Member of the Assembly of the Republic
- Constituency: Lisbon District
- Incumbent
- Assumed office 26 March 2024

Personal details
- Born: 22 October 1952 (age 73)
- Party: Social Democratic Party
- Occupation: Architect • politician

= Margarida Saavedra =

Portuguese politician and architect (born 1952)

Margarida Maria de Moura Alves da Silva de Almeida Saavedra (born 1952) is a Portuguese architect who, in the March 2024 election, was elected to be a deputy in the 16th Legislature of the Third Portuguese Republic. She is a member of the Social Democratic Party (PSD) and was elected to represent the Lisbon constituency.

==Career==
Saavedra was born on 22 October 1952. She obtained university qualifications as an architect and in 1979 joined the Lisbon City Council as a result of a public examination. She has worked with the city council on urban management since that time, being with the Empresa Pública de Urbanização de Lisboa (Lisbon Urbanization Public Company) since 2010. She has said that when she served as director of urban management, she succeeded in reducing a backlog of planning cases from 12,000 to nil in two years. A former councillor on Lisbon City Council, she was also writing regular opinion pieces for the newspaper, Público.

==Political career==
In the 2024 national election, called early after the resignation of prime minister António Costa following allegations of corruption by members of his Socialist Party (PS) government, the PSD formed an alliance with two smaller parties, known as the Democratic Alliance (AD). Saavedra was eighth on the AD list of candidates for the Lisbon district and was elected when the AD won 13 of the 48 seats available in the constituency.
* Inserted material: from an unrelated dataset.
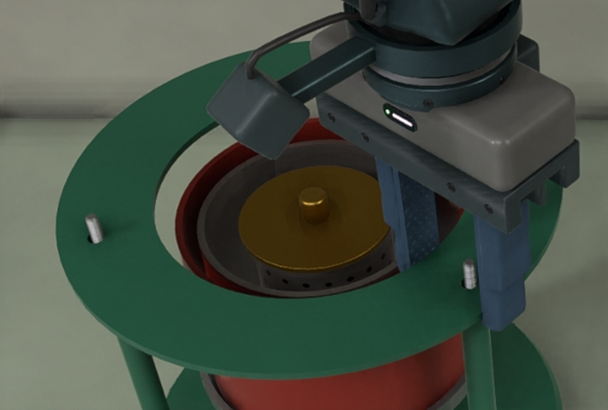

In the parliament, she became a member of the Economy, Public Works, and Housing Committee.

==Controversy==
On 18 April 2024, a request was made by a judge for the waiving of parliamentary immunity of Saavedra and two other PSD deputies, Luís Newton and Carlos Eduardo Reis, as part of an investigation into an alleged conspiracy on the part of PSD and PS members from 2016 to allocate political places in the parishes and municipalities of the Lisbon district. Saavedra was under investigation for "qualified fraud". According to the law, those elected to Parliament cannot be defendants without authorization from the Assembly of the Republic, which is mandatory when there is strong evidence of committing an intentional crime that carries a prison sentence whose limit maximum is more than 3 years.